Effectiveness of the DEJMPS purification protocol in noisy entangled photon systems, a Monte Carlo simulation

TL;DR

This study uses Monte Carlo simulations to evaluate the DEJMPS entanglement purification protocol's effectiveness on noisy photon pairs, providing detailed fidelity and yield maps across various noise levels.

Contribution

It offers the first comprehensive numerical analysis of both fidelity and yield improvements for DEJMPS under combined amplitude-damping and dephasing noise.

Findings

Single purification round can increase fidelity by up to 0.07 in high-noise regimes.

Yield can decrease by up to 55% after purification.

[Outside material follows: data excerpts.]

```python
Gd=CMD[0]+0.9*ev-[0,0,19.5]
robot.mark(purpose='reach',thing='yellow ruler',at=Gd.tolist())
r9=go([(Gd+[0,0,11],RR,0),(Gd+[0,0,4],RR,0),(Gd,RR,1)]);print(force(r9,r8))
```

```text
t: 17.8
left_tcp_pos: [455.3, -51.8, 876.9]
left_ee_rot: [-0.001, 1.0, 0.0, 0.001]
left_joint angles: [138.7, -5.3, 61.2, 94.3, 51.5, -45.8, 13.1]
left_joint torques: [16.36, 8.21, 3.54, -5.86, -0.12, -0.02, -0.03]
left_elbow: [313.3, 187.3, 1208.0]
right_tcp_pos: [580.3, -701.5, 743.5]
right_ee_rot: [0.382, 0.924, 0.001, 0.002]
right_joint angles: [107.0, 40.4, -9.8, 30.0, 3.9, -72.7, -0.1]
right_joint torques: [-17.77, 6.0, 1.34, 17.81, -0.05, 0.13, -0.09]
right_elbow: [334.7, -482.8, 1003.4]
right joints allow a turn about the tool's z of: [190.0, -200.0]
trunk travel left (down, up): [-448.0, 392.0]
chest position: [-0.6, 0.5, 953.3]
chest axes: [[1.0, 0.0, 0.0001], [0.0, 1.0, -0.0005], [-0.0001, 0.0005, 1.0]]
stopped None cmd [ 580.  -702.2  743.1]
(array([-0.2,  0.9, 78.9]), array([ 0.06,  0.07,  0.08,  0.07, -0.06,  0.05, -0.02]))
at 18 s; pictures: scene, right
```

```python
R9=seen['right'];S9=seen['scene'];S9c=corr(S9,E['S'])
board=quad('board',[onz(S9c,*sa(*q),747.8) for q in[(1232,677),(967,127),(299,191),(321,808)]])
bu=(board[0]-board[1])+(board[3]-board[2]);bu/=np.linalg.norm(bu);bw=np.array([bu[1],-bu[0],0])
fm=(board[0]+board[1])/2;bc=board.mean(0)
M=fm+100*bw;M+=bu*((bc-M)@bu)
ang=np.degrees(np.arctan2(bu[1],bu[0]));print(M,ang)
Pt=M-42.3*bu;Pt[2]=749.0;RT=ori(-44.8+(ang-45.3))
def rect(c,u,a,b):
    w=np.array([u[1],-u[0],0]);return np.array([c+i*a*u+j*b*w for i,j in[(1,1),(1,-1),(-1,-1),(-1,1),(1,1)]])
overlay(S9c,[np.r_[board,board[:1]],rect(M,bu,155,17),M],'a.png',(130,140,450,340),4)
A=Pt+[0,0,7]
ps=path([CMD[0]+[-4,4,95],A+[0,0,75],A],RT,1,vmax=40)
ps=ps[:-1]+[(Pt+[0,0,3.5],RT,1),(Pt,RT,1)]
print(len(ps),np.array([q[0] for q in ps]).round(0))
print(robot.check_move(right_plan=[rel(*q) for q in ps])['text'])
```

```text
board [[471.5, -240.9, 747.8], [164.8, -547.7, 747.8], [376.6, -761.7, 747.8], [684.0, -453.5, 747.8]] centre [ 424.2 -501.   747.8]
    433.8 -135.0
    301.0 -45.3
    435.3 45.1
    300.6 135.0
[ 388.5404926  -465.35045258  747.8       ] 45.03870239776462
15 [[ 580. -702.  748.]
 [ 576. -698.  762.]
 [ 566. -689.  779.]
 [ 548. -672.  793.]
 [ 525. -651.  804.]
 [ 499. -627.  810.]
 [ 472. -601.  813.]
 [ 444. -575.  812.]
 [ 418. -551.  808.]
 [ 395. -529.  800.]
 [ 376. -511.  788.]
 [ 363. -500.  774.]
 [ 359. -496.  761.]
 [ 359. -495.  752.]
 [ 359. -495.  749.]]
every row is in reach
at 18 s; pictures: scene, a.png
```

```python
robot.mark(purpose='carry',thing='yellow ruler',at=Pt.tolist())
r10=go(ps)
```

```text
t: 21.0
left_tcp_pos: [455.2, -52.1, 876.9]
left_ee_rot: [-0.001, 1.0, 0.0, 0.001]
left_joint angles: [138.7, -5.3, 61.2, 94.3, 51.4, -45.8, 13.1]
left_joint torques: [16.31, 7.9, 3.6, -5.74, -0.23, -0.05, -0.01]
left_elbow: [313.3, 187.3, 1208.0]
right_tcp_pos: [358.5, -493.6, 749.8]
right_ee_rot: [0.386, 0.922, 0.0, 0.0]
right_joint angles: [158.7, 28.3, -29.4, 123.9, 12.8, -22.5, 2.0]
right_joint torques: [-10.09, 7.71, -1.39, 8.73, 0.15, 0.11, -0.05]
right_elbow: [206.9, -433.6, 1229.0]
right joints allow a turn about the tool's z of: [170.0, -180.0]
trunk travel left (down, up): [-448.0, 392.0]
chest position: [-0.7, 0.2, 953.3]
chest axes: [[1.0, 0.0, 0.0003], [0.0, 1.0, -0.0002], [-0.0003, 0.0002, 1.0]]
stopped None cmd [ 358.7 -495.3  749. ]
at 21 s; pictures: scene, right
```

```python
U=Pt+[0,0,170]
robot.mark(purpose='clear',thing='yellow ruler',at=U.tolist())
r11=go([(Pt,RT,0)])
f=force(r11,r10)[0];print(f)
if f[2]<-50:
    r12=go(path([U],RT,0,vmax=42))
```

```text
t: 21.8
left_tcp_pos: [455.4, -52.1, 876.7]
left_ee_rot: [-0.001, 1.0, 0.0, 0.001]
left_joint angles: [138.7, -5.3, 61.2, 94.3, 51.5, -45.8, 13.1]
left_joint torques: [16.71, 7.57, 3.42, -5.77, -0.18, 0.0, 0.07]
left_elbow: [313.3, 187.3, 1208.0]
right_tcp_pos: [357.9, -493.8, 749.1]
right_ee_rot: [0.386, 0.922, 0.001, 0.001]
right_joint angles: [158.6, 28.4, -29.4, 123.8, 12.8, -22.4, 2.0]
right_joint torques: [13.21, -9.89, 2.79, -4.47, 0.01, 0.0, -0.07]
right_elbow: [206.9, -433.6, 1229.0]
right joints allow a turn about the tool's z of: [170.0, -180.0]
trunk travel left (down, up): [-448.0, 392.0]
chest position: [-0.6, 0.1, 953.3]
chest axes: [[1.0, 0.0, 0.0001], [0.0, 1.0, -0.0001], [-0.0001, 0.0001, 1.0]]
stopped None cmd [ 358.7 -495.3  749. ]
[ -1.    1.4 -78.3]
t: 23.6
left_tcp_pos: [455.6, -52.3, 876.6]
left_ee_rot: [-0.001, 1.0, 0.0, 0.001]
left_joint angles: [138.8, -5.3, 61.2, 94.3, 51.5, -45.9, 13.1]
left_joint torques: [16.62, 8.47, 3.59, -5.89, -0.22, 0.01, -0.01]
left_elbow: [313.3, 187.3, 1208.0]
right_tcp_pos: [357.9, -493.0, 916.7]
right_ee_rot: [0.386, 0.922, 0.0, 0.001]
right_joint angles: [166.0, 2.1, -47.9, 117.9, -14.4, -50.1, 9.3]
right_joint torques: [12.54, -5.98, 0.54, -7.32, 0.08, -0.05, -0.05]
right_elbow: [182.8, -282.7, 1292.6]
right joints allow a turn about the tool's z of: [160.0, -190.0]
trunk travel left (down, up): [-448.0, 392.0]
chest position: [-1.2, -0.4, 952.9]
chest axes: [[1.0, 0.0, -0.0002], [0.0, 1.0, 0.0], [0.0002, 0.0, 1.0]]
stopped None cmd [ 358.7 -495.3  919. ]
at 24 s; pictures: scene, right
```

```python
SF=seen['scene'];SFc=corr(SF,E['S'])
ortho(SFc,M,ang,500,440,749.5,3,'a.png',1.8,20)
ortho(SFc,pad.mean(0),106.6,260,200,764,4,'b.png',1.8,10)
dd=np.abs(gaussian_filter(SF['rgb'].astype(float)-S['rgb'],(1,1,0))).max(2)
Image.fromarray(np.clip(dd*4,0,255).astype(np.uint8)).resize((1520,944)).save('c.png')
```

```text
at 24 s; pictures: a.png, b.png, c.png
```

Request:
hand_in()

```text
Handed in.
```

Fidelity gains increase with noise levels, yields decline more sharply under combined noise.

Abstract

Entanglement purification is a critical enabling technology for quantum communication, allowing high-fidelity entangled pairs to be distilled from noisy resources. We present a comprehensive Monte Carlo study of the DEJMPS purification protocol applied to polarization-entangled photon pairs subject to both amplitude-damping noise (gamma) and dephasing noise (p). By sweeping (gamma, p) over a two-dimensional grid and performing repeated stochastic trials, we map out the average fidelity and average yield surfaces of the purified output, as well as the net gains (DF) and losses (DY) relative to the unpurified baseline. Our results show that a single round of DEJMPS purification can boost entanglement fidelity by up to 0.07 in high-noise regimes, while incurring a yield penalty of up to 0.55. Fidelity gains grow monotonically with both gamma and p, whereas yields decline more sharply under combined noise. Contour and 3D surface plots of DF(gamma, p) and (DY, gamma, p) vividly illustrate the trade-off between quality and quantity of distilled pairs. This two-parameter Monte Carlo characterization provides practical guidance for optimizing purification depth and operating points in real-world photonic networks, and represents, to our knowledge, the first detailed numerical charting of both fidelity and yield improvements across a continuous noise landscape for DEJMPS.